Son contrat de travail était régi par la convention collective de la Mutualité.

Elle était rémunérée par référence à la classification 550 de la convention collective des pharmaciens d’officine.

Par courrier du 20 mai 2020, Madame [U] [C] [O] a fait l’objet d’un rappel à l’ordre par sa supérieure hiérarchique, Madame [P] [A], pharmacienne directrice, pour avoir enfreint les règles d’utilisation du téléphone portable sur le lieu de travail, pour ne pas avoir respecté les gestes barrières et le port du masque dans un contexte épidémique lié au Covid 19, et pour avoir, le 14 mai 2020, laissé entrer dans l’espace réservé au personnel un membre de sa famille et son animal de compagnie.

Le 7 octobre 2020, Madame [U] [C] [O] a été convoquée à un entretien préalable à une sanction disciplinaire pouvant aller jusqu’au licenciement, fixé au 19 octobre.

Le 16 octobre 2020, Madame [U] [C] [O] a adressé un courrier électronique à Madame [D] [Z], responsable RH et à Madame [X] [I] directrice du pôle Biens Médicaux, pour porter à leur connaissance le harcèlement moral qu’elle subissait de la part de Madame [P] [A], se manifestant par une dévalorisation, une défiance affichée à son égard et une volonté de la décrédibiliser vis-à-vis de son équipe.

L’entretien préalable s’est déroulé le 19 octobre 2020.

Madame [U] [C] [O] a été licenciée pour faute grave par courrier du 26 octobre 2020, son employeur lui reprochant d’avoir commis des erreurs de délivrance de médicaments pouvant nuire à la santé des clients, de ne pas avoir respecté les protocoles de traçabilité de délivrance ou de destruction de produits placés sous la réglementation des stupéfiants, de s’être octroyé un avantage personnel et individuel contraire à la réglementation et aux procédures en vigueur et de ne pas avoir respecté les notes de service et le règlement intérieur concernant le port du masque, les gestes barrières et l’utilisation de son téléphone portable.

Elle a saisi le conseil de prud’hommes de Troyes par requête du 8 janvier 2021 pour contester son licenciement et formuler diverses demandes indemnitaires et de dommages et intérêts.

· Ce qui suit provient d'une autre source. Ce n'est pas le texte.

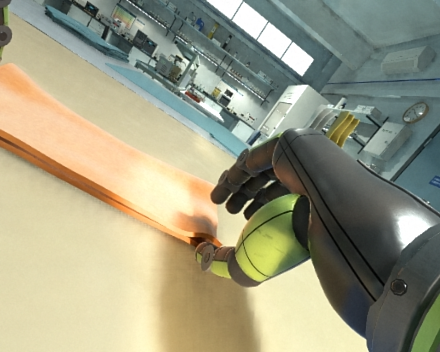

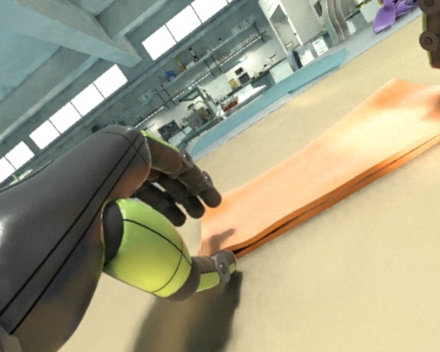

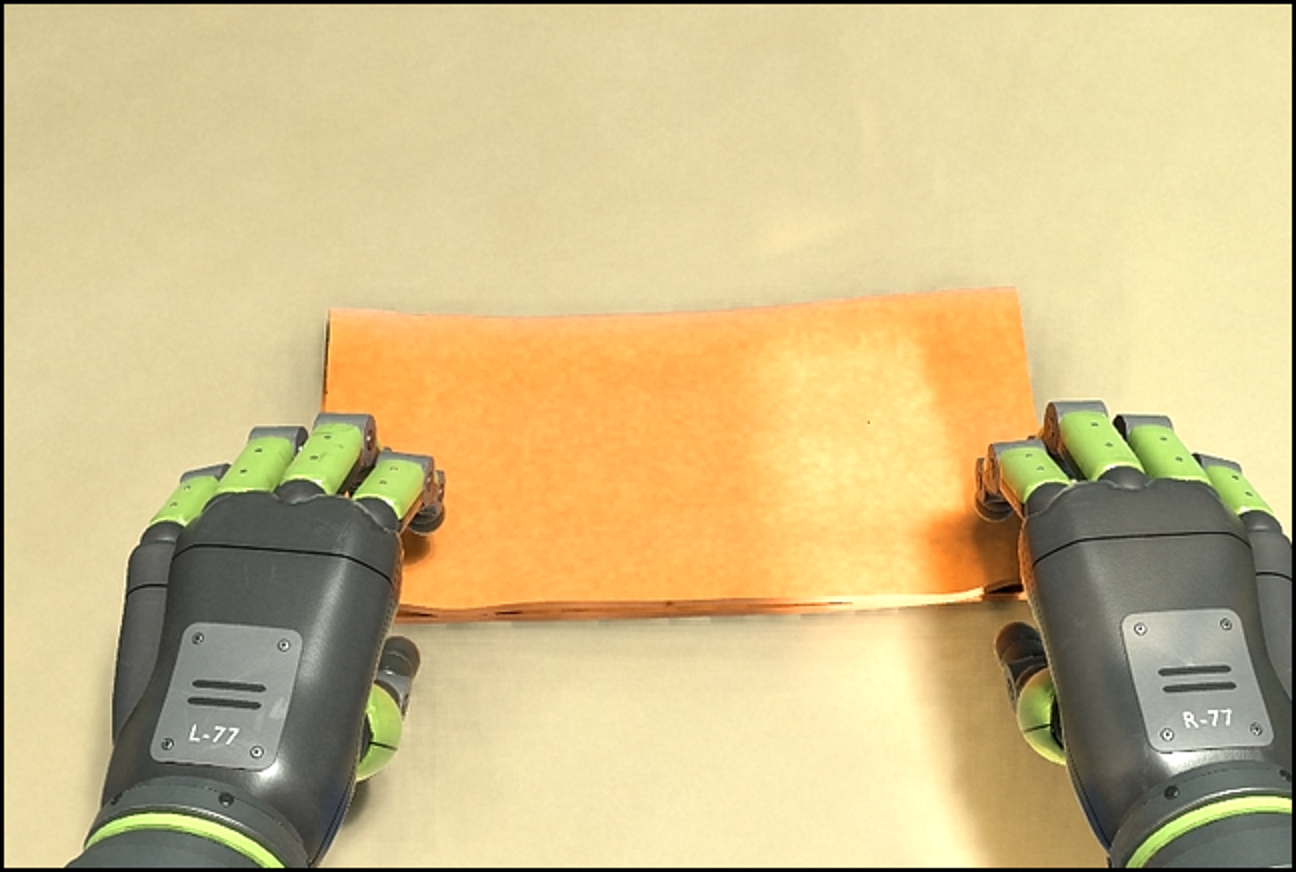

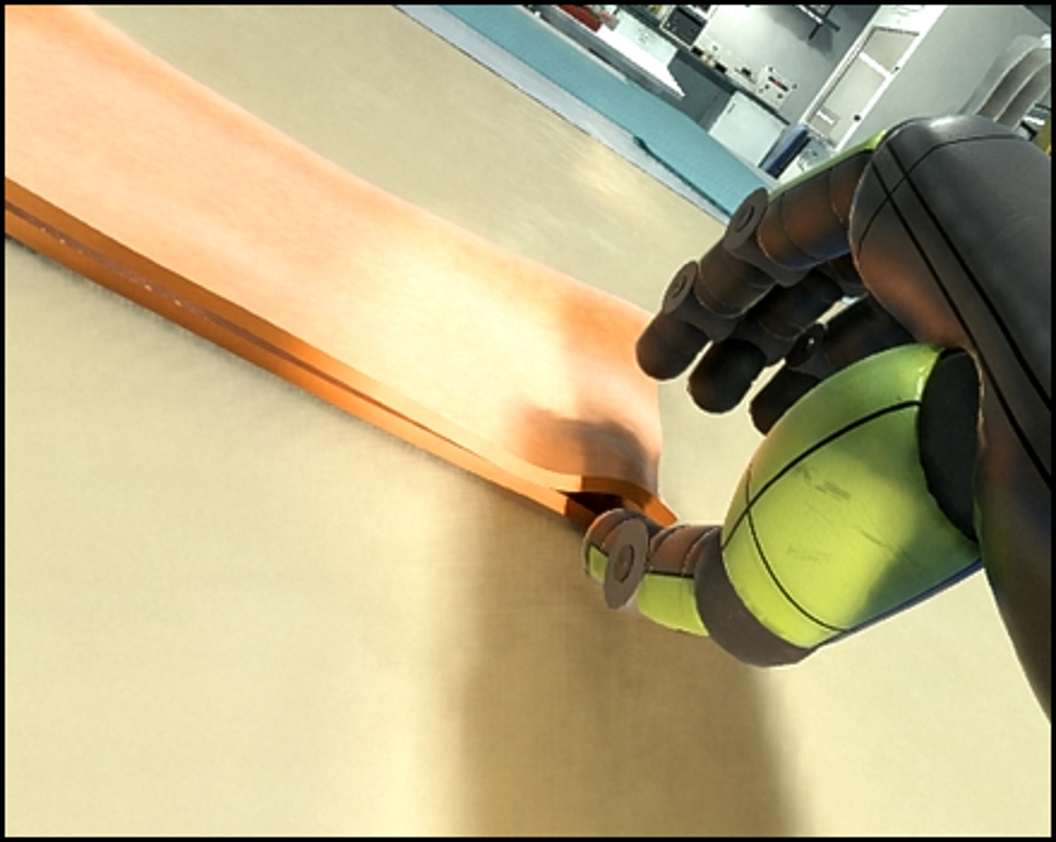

Devant le bureau de conciliation et d’orientation, Madame [U] [C] [O] a sollicité la production, par l’employeur, de ses relevés d’heures de travail sur le fondement de l’article R 1454-14 du code du travail.

Par décision du 19 février 2021, le bureau de conciliation et d’orientation a rejeté sa demande.

Au terme de ses dernières conclusions, Madame [U] [C] [O] a sollicité du conseil de prud’hommes de Troyes :

– qu’il condamne la société MUTUALITÉ FRANÇAISE CHAMPAGNE ARDENNE SSAM à lui payer les sommes suivantes :

. 41’686,72 euros au titre de l’indemnité légale de licenciement,

. 12’652,59 euros au titre de l’indemnité de préavis,

. 1 265,26 euros au titre des congés payés sur préavis,

. 201’528,36 euros à titre de dommages et intérêts pour licenciement nul et subsidiairement sans cause réelle et sérieuse,

. 16’870,08 euros à titre de dommages et intérêts au titre de l’indemnité compensatrice de clause de non-concurrence,

. 15’000 euros à titre de dommages et intérêts pour préjudice moral en raison du harcèlement moral et des conditions vexatoires dans la mise en ‘uvre de la procédure de licenciement,

. 684,72 euros de rappel de salaires au titre des minima conventionnels,

. 68,47 euros de congés payés afférents,

. 10’000 euros à titre de dommages et intérêts pour déloyauté contractuelle et manquement à l’obligation de sécurité en raison du non-respect par l’employeur des amplitudes de travail, de l’application sans son accord d’un temps de travail modulé et de l’absence de document récapitulatif du temps de travail joint à chaque bulletin de salaire,

. 25’305,18 euros à titre d’indemnité de travail dissimulé,

. 3 600 euros sur le fondement de l’article 700 du code de procédure civile.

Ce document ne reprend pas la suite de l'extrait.